Aquí las cosas empezaron a ir un poco mejor: con el cambio de la carrera conocí a gente maravillosa que hoy en día son mis mejores amigos y tuve unas notas muy buenas ese primer años. Pero en segundo volví a flaquear: no quería seguir estudiando porque realmente no tengo ninguna vocación concreta pero, sobre todo, conocí a un chico extranjero que vino aquí de Erasmus y con el que tuve una historia de locos. El chico era bastante rarito pero mi actitud fue horrible, dejé que me manejara casi a su antojo. Para que quede claro, es la única persona, da igual hombre o mujer, que ha huido de mí cuando le he dicho que era atractivo sin intentar nada más y sólo para animarle en un momento de bajón. Y bueno, no soy Angelina Jolie ni mucho menos pero para salir huyendo tampoco. Pues bueno, yo en vez de cortar por lo sano ante tal reacción y ante la no contestación de un email en el que le decía que si le apetecía quedar conmigo a tomar un café, seguí inmersa en esta historia de locos. El final es bien sencillo: él siempre negó que recibiera ese email pero, curiosamente, sabía del contenido del mismo y para más inri, al año volvió y me echó la bronca por no querer quedar con él a tomar un café, dando a entender que yo había pasado de él.
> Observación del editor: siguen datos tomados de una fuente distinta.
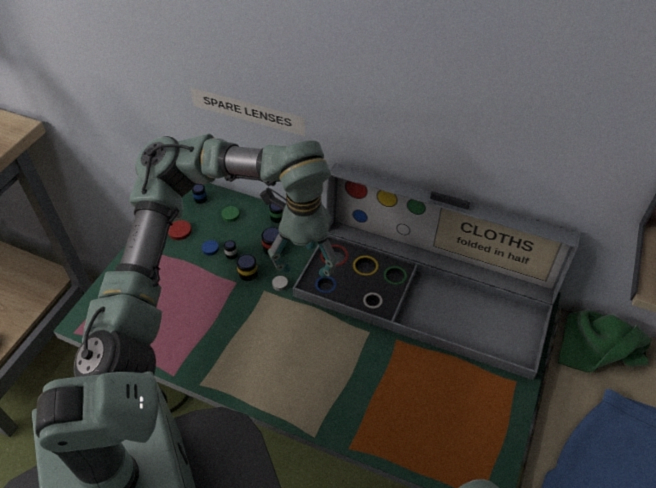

Bueno, como he dicho, una historia de locos que no corté a tiempo y que me hundió todavía más en la miseria que ya me encontraba yo ya tanto a nivel emocional como sentimental. Era tal el pozo en el que me encontraba que sólo me he encontrado con fuerzas para hablar del asunto con mi psicólogo hasta dos años después de que esto ocurriera. Mientras tanto, me he ido torturando a mí misma pensando que nunca llegamos a tener nada sexual porque él no me veía nada atractiva, en vez de pensar que simplemente pasaba del asunto y que nunca tuvo la valentía de decirme claramente que no.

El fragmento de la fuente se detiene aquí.